Tedaviye rağmen düşmeyen ateş, akciğer hasarının artışı ve laboratuvar değerlerinde bozukluk durumunda "sitokin fırtınası" tanısı konuluyor. En sık viral enfeksiyonlar sonucu gelişen bu tabloda, sitokin aşırı ve kontrolsüz şekilde salındığında, etrafında ne varsa yıkıyor, sağlam hücreleri de öldürüyor. Bağışıklık sistemi, kendi dokularını yok etmeye başlıyor.
Sağlık Bilimleri Üniversitesi (SBÜ) Gülhane Eğitim ve Araştırma Hastanesi Enfeksiyon Hastalıkları Uzmanı Doç. Dr. Ümit Savaşçı, AA muhabirine yaptığı açıklamada, geçen yıl aralık ayında ortaya çıkan ve tüm dünyayı etkilemeye devam eden Kovid-19 hastalığında, bağışıklık sisteminin rolünün her geçen gün daha iyi anlaşıldığını söyledi.
Savaşçı, özellikle ağır seyreden akut solunum yolu problemi yaşayan Kovid-19 hastalarında aniden ve çok yüksek miktarlarda proinflamatuar sitokinlerin salınımının gözlemlendiğini ve bu duruma "sitokin fırtınası" adı verildiğini aktardı.

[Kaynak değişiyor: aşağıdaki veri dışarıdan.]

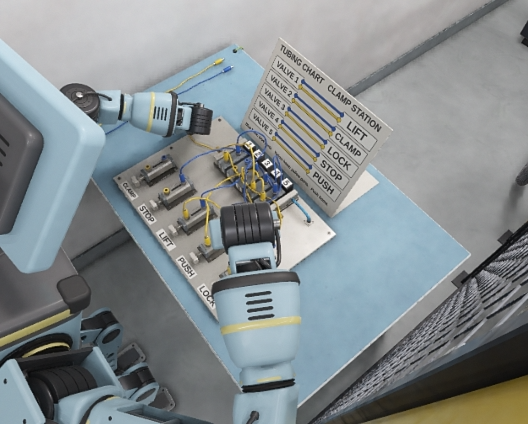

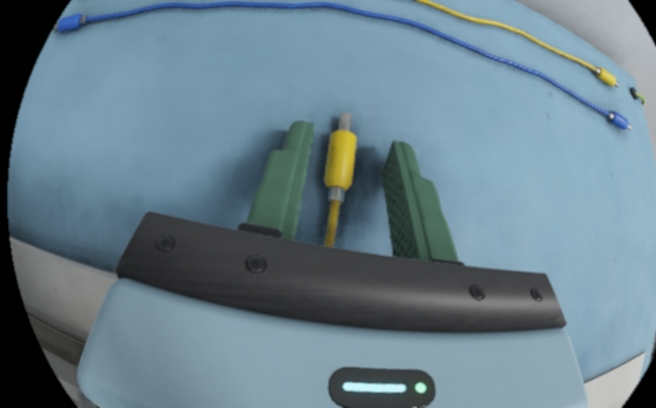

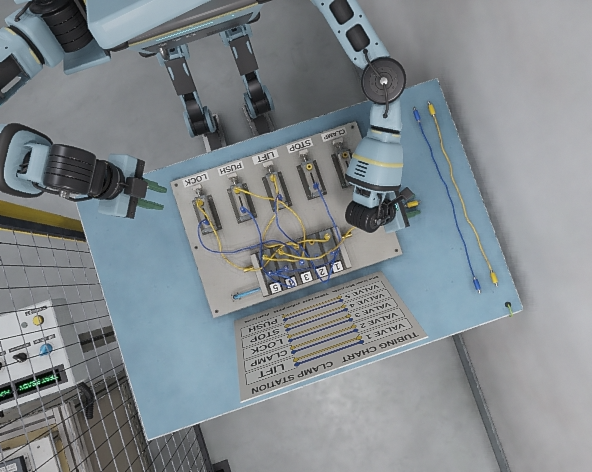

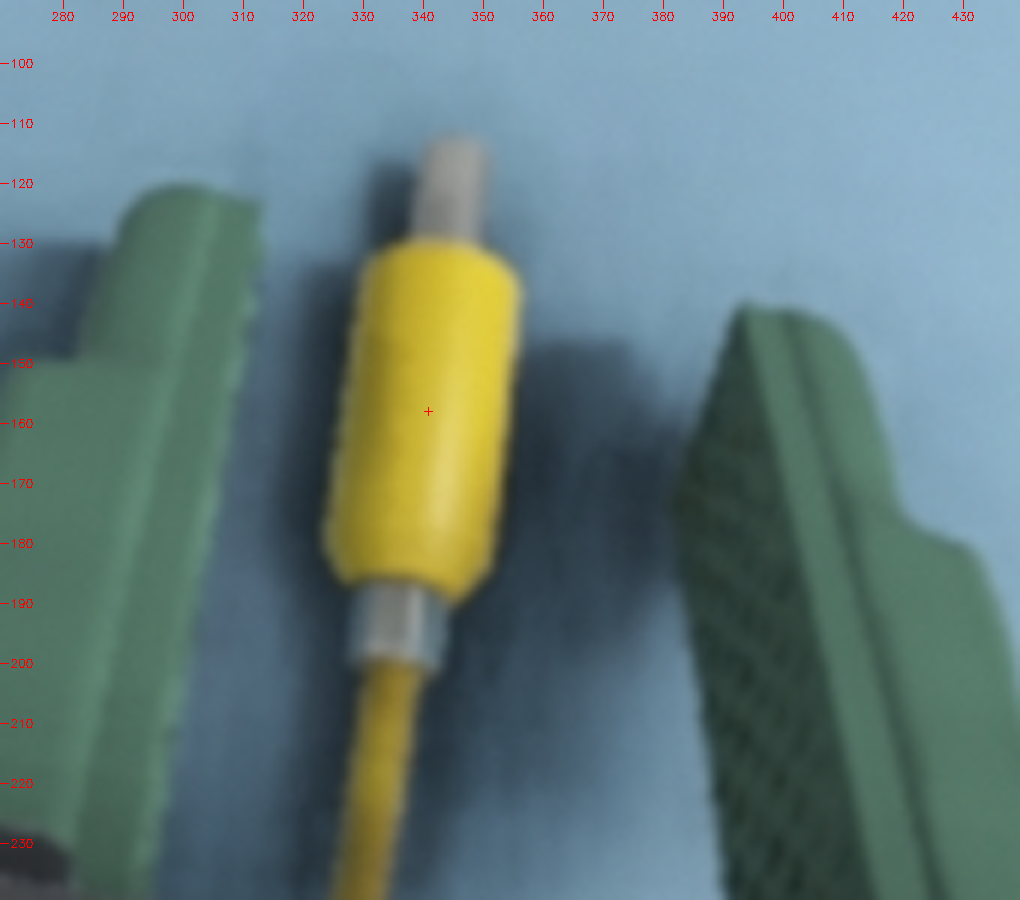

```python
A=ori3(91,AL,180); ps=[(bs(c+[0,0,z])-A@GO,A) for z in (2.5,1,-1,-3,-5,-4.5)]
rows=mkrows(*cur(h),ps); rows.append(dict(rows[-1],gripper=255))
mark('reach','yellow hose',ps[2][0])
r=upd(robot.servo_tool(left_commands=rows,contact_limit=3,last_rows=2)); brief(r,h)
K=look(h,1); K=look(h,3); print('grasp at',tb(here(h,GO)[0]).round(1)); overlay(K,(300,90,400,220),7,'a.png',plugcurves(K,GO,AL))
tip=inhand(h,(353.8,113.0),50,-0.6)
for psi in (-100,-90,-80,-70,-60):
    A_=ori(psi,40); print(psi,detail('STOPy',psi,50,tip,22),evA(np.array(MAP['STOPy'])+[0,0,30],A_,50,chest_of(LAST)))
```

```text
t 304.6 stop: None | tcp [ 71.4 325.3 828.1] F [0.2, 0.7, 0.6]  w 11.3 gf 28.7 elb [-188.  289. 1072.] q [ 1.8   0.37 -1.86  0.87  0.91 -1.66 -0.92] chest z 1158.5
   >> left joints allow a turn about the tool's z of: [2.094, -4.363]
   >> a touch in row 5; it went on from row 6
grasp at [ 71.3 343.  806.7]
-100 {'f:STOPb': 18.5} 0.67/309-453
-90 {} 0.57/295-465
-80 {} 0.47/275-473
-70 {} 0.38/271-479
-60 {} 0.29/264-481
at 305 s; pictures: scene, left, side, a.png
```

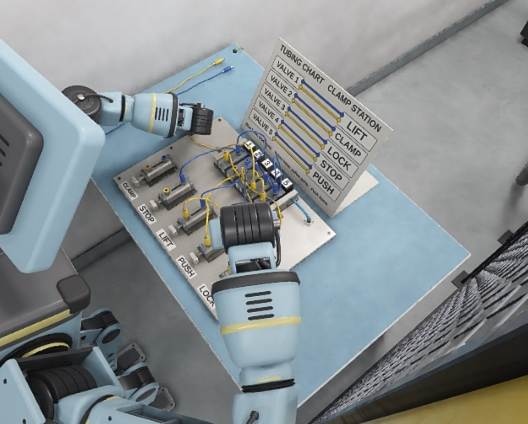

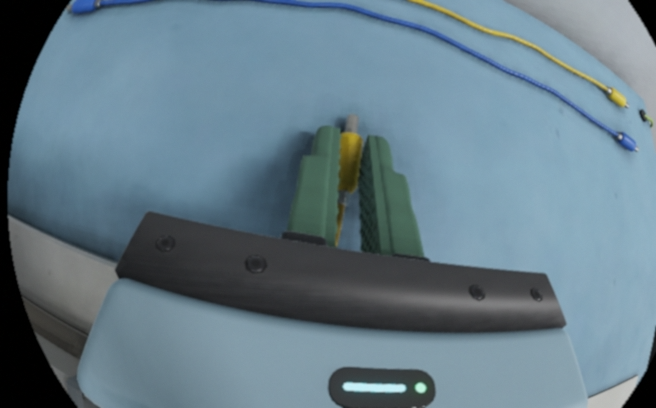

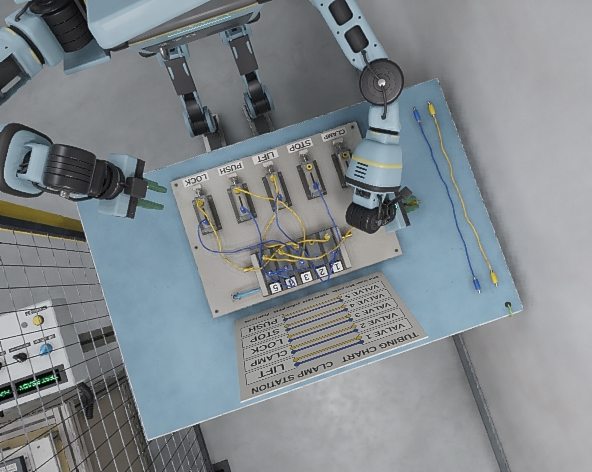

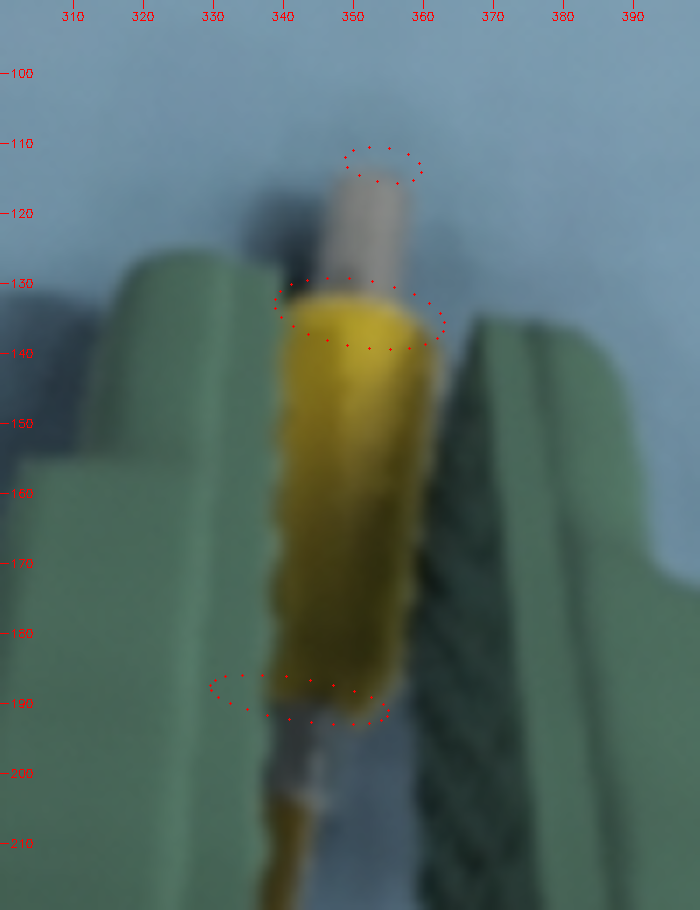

Doç. Dr. Savaşçı, sitokin fırtınasının en sık, viral enfeksiyonlar sonucu geliştiğini belirterek, "Vücutta görülen hastalıkların hemen hemen hepsinde immün sistemin iyi ya da kötü yönü var. İmmün sistem her zaman iyi yönde çalışmayıp bazen kendi bünyesine de zarar verebiliyor. Bu aşamada vücudun bağışıklığı yabancı proteinleri görür ve uyarılarak bunları yok etmeye çalışır. Eğer bunlara normal dozda bir yanıt veriyorsa onu yok eder. Bazen doğal bağışıklık yok edemez, o zaman onlara özgü birtakım silahlar üretir. Biz bunlara sitokin adını veriyoruz." ifadelerini kullandı.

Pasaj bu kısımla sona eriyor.